And he turned behind me. I couldn't breathe.

I was laughing so hard.

Cruel.

It's one of my...

Bob Zemeckis on that,

he never cuts to the outside of the plane.

That's what of the reasons why that plane crashes is good. It's just from the perspective of inside the plane.
Yeah, really cool. No eye of God kind of stuff.
That's Bob. Now, Tom, with all of your incredible set experience, was that what drew you? Was it part of what drew you to the director's chair? Just the effort to sort of streamline things because you knew probably more than a lot of the directors you may have been working with? No, I think directing, that becomes sort of a bit of an ego thing because you become convinced that you know more than you actually do.

But seriously.

But then you try it and you're like, oh my God, this is hard.

I believe every actor should direct.

I think every director should have to act. I think we should all be writing and producing because you find out how hard it is to do

that other job.

For sure.

From an actor's perspective, it's like, you know, you got somebody saying, uh, that was pretty good. Try it again.
And you want to say to him, do you realize I'm on a horse weeping because my dog died and I'm trying to remember six pages of dialogue at the same, do you realize it's a little harder than it is? Man, let's try it again. That along with the same thing of an actor saying, hey, are we going to shoot this or what? Are we shooting or what? Right.
You have to realize that everybody has nine million things going on inside their head. And also, look, we're all storytellers.
At some point, we can have a sense of what might fit into our mouths a little bit better and maybe some options. It goes back to the thing Dan Sullivan always said, which have an idea in your pocket.
Have something that you can come out and say, this isn't on the page, but let me show you something else here. So since you have directed, when you do come to the set as an actor with an idea in your pocket, are you sensitive to that there might actually be a plan in place that that director and that crew has been working on for weeks and that your idea might disassemble the house of cards? Might suck.
There might not be room for it. So then you try it once and they say, don't do that.
And then you don't do it.

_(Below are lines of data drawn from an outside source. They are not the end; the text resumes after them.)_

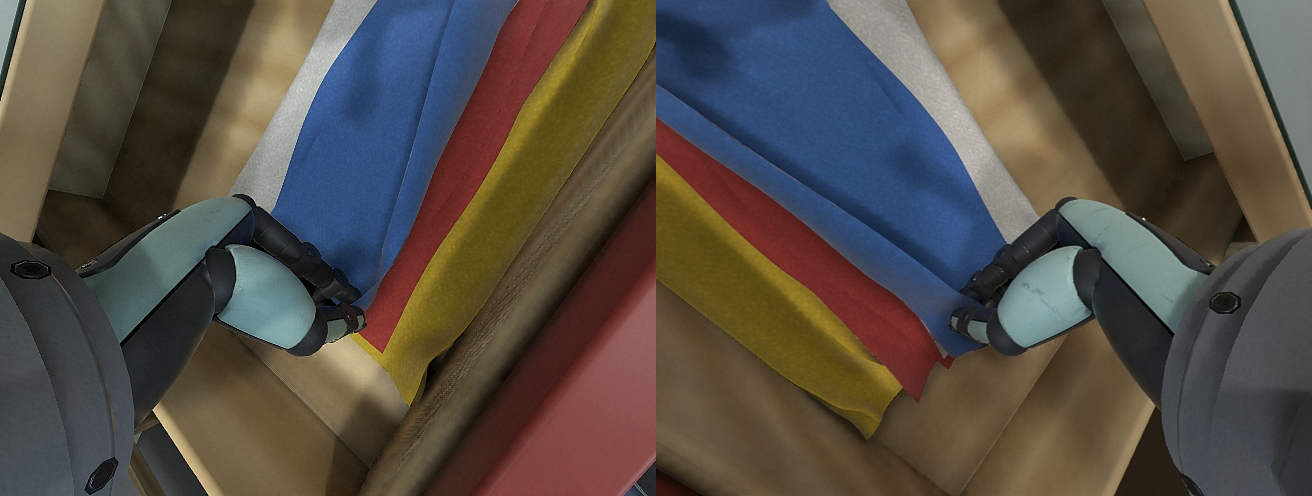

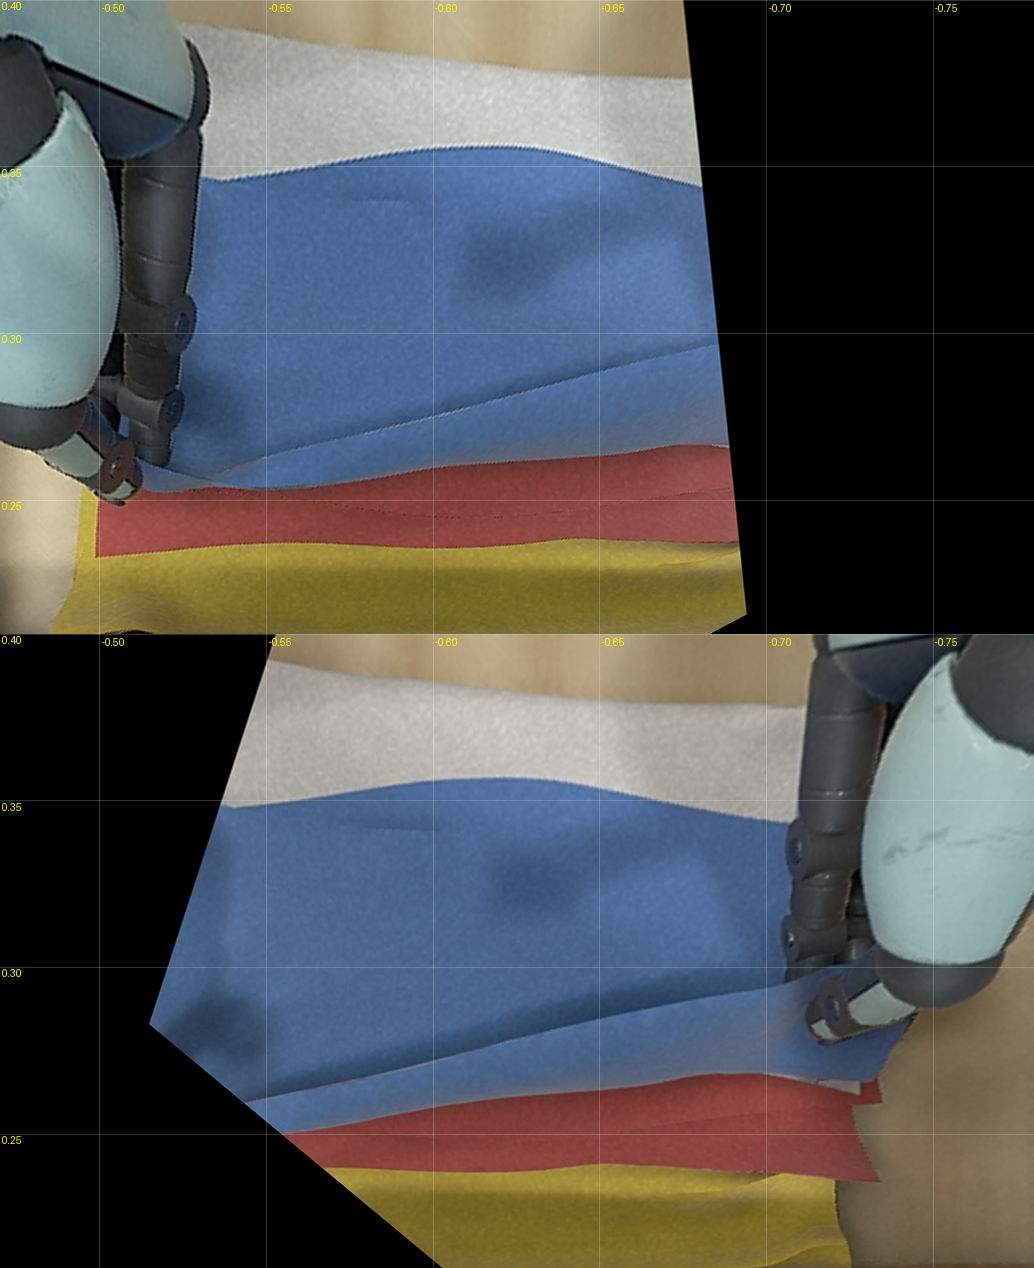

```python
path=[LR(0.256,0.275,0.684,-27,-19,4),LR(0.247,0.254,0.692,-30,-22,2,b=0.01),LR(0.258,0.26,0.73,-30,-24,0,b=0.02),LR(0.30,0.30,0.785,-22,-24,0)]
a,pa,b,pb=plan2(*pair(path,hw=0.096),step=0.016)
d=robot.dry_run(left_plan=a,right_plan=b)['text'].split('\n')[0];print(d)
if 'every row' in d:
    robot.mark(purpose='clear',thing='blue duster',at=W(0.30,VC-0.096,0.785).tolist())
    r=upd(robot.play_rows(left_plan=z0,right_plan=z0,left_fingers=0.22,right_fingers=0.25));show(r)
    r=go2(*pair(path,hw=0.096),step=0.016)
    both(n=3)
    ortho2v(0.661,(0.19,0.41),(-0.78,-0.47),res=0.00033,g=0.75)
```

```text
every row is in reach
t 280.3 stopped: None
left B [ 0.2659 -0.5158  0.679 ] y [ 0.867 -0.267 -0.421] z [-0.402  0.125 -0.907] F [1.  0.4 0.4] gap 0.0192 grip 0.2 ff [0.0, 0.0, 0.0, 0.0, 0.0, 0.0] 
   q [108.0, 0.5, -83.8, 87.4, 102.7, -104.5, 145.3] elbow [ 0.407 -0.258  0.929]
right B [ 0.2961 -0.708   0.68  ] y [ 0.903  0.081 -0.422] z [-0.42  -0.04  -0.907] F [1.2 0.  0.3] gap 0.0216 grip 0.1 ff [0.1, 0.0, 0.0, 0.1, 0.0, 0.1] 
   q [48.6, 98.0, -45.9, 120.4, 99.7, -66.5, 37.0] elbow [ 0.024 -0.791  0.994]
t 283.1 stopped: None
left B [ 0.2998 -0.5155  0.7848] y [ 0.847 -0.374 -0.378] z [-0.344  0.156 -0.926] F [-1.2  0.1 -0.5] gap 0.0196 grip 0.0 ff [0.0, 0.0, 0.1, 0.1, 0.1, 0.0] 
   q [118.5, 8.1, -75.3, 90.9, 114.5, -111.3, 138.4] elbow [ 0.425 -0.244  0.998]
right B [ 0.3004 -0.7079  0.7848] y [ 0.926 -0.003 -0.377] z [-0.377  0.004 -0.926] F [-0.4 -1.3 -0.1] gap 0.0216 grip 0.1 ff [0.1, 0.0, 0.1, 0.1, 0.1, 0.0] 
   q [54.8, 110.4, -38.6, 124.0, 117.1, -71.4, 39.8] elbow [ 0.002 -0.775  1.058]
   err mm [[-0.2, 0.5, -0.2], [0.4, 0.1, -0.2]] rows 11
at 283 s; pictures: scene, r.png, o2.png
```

Right.
You know, it's pretty relatively easy stuff. Is that desire to direct still burning in you? I can't say that I have the instinctive powers of being a director.
As an actor, I think I know what I want to do. I read it and I say, I know what direction I'll go to.
Directing is a... Directing requires a fidelity and a patience and an ability to communicate.
After I've done it, I've directed two feature films. I've directed a number of episodes of the miniseries that we've done.
And I like those because I wrote them more. I wrote on them at the same time.
But I think directors more so than myself as an actor, they're born into it. You have to think it's the greatest job in the world.
Yeah. And oftentimes it's not.
Yeah. Do you enjoy the producing part of it all with what you guys have done? I don't really produce.
Well, but you guys churn out. It's really – you shouldn't slough over it.
It's the alliances that I make with other people that really do all the work. But the amount of – you're incredibly prolific as a producer.
You and Gary at Platonia. I mean, you've employed an incredible amount of people.
You've put a lot of product out there. That's not easy, and it's incredibly admirable.
Well, I'm very lucky because we have extremely good people, and we do, you know, we have a kind of like a clubhouse office where we lean in each other's doorway and say, you know, is this really a feature film, guys? I'm not so sure it's a feature film. Shouldn't it be like a 12-part miniseries instead so we can really examine the theme? And then you make nothing but a ton of alliances.
But here's, I'm not a producer because this is what producers do every day. They get on the phone and they try to convince somebody to do something they do not want to do.
Right. Or they tell somebody on the phone that there's no way that they are going to do what that person on the phone really wants to do.
That's pretty much it. It's that dichotomy.
I always just say, sure, no matter what they're saying. We'll be right back.
This episode is supported by FX's Dying for Sex, starring Michelle Williams and Jenny Slate. Inspired by a true story, this series follows Molly, who after receiving a terminal cancer diagnosis, decides to leave her husband and explore the full breadth of her sexual desires.
She gets the courage and support to go on this sex quest from her best friend Nikki, who stays by her side through it all. FX is Dying for Sex.
All episodes streaming April 4th on Hulu. Our show is sponsored by BetterHelp.
Hey guys, everybody should have a support system, right? Who's your support system? My support system, as you well know, talk about all the time, is Scotty. And of course, my two besties, Will and Jason.
Whenever I have a problem, an issue, I talk to them about it. And if they're not available, I will talk to a therapist.
And I've been going to therapy for a long time and it's always great. So think about your favorite leaders, mentors, and idols.
They don't have all the answers, but they do know when to ask questions or seek support from their community. In a society that glorifies hyper-independence, it's easy to forget that we're all better when we have a support system behind us.
Therapy can be a source of support for any area of your life. It's time to shift that focus from doing it all to knowing that we're better when we ask for help.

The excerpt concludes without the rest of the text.